Up to now, the Brackenwood episodes featuring Bitey have all been about his day-to-day existence with no real story, just an unspoken moral. However I'm currently teamed up with a writing partner and we've been writing the Brackenwood feature film for just over a year now. It tells the story of who Bitey is, why he's the last of his kind and what his future holds.

I guess Bitey's design was inspired by my love of myth and legend. For some reason I've always found legendary characters like Pan and Puck fascinating so Bitey's design and character must certainly be a reflection of those.

Wizards: Your site hosts selections from your guide to creating Flash animation. Can I ask why you choose to work with Flash as your preferred medium? Is it a program you simply prefer, or does it have specific benefits allowing you to create a more dynamic, cinematic experience?

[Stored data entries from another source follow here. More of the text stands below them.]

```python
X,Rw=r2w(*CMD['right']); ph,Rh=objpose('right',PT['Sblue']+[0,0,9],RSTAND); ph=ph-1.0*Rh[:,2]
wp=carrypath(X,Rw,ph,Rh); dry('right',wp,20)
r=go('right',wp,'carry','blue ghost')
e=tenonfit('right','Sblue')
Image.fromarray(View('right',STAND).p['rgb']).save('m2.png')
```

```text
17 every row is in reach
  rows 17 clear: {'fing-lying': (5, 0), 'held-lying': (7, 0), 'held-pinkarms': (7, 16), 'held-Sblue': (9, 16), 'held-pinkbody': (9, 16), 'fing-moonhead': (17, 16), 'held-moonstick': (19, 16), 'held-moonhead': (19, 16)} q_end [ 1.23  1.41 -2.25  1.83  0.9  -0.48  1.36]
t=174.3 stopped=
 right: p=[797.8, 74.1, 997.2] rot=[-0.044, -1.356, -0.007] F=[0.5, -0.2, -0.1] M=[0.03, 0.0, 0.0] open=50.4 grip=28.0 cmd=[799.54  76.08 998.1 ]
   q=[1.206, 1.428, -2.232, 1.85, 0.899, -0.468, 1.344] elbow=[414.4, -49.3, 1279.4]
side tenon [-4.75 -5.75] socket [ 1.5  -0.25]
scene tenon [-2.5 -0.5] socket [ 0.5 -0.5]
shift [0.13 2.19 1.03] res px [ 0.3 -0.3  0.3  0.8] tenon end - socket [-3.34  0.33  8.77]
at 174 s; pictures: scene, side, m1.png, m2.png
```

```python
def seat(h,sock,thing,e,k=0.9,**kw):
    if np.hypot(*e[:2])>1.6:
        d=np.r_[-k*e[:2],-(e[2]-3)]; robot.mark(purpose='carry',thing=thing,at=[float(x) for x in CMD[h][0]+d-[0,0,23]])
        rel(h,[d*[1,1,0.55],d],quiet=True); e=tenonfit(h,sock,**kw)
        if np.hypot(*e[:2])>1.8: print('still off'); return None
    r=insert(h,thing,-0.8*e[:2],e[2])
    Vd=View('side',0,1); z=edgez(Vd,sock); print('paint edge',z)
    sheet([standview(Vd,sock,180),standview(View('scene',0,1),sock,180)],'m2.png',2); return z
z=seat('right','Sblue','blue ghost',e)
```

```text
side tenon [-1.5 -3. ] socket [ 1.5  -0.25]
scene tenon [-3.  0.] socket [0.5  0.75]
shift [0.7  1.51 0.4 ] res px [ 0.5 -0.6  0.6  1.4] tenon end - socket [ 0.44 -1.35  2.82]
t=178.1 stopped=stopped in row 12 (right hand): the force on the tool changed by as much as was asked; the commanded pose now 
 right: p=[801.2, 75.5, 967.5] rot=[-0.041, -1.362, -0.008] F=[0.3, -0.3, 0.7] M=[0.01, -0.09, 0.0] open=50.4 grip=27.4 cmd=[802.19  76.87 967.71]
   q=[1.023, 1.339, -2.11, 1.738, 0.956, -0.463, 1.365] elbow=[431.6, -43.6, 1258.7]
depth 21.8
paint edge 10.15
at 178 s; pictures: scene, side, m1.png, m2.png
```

Adam: Even though I worked for Disney as a special FX and character animator for 12 years, animation had always been a tedious and expensive process, requiring lots of paper and expensive camera equipment. When Flash came along it was the first time I could tell my own stories to a captive global audience from my home computer. As a result, my work's popularity exploded on the Flash animation portal, which is why I've stuck with the .swf format.

I've been using Flash for about 10 years now but it has always had its limitations. I guess the stuff I want to do nowadays has outgrown Flash, so I'm using ToonBoom software, which is a serious animation tool. The Demogorgon's interview was done in ToonBoom Animate Pro. The interface is similar to Flash in that it's a vector-based drawing and timeline-based animation program but you can apply bitmap effects, so you're almost unlimited in what you can do in the final render.

Wizards: also features a host of community-related tools: your blog, boards, even live cam and guestbook. What has been the experience so far with maintaining such a strong connection with the community—any lessons learned, or odd or perhaps unexpected experiences?

Adam: While there have been one or two complete weirdos over the years, it's 99% good. It's the community who spreads the word about my work so I like to stay involved, helping people out with their own animation and storytelling efforts. It's also the reason I try to answer every email and do every interview.

Over the years on the Biteycastle forum I've watched a number of 13-14 year olds become incredible artists and animators now 18-19 years old, getting into colleges like CalArts or even teaching classes themselves. Today's teen stars could be our next generation of cashed-up studio execs in a position to throw money at me too. Can't wait for that!

Finally (and probably the root of it all), praise has always been like caffeine to me. Gimme a few lines on how you love my work and I'll be bouncing off the walls getting a flood of new ideas and inspiration. Hmm, looking back at those reasons, there's a quite a selfish undercurrent there, huh?